Düşüncelerimiz eylemlerin kökü değilse tüm yaptıklarımız rüzgarla birlikte savrulmaya bağlı değil mi?

Hayatta hep istikrardan bahsedilir. İstikrar varsa başarının olası olduğundan, riskin en az olduğundan. Bu istikrarlı eyleme baktığımda ise düşüncenin çok rol oynamadığını görüyorum. Hatta düşünce devreye girdiğinde istikrarın bozulduğunu. Bu durumda düşüncesiz eylem; savrulup gitmek değil, daha stabil bir eylem doğuruyor.


Yaşadıklarımız kararsızlığımızla geçen zamanlar mıdır?

Yaşadıklarımızın kararsızlık ürünü olduğunu düşünüyorum. Seçme şansımızın olduğu birçok olası durum var. Bu olası durumlardan birini seçtiğimiz zaman daha farklı durumlar ortaya çıkıyor. Karar vermek benim için sonuçlanmış bir biçim. Fakat hiçbir zaman tamamen sonuçlanamıyoruz. Her yaptığımız yeni düşünce, yeni olay birçok yeni kavram doğuruyor ve sürekli bir memnun olamama durumu içerisinde olunca aslında tatminsizlik yaşamımızın kararsız eylemler bütünü olduğunu gösteriyor.

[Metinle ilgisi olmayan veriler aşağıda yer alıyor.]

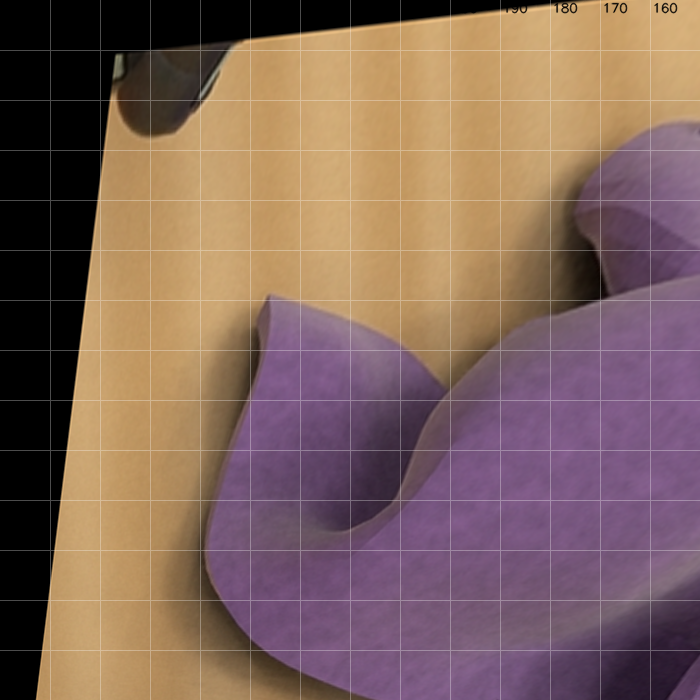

Yapamadıklarımızın sebebi düşüncelerimizin korkusu mu?

Düşüncelerimizin korkusu benim için bir zayıflık durumunu ortaya koyuyor, kendimiz için zor olan bir eylemi gerçekleştirmek olası sonuçlar, düşünceler, korkulardan sıyrılarak mümkün olabilir.

Bazen düşüncelerimiz kendilerinin varlığını ispatlarcasına varlıklarını ortaya koyuyorlar. Mantıklı mantıksız herhangi bir eylemi gerçekleştirmek asıl amacımızsa üstüne çok düşünmemek gerektiğini düşünüyorum.

En az düşünceyle gerçekleştirilen eylemlerin en doğru eylemler olduğunu düşünüyorum.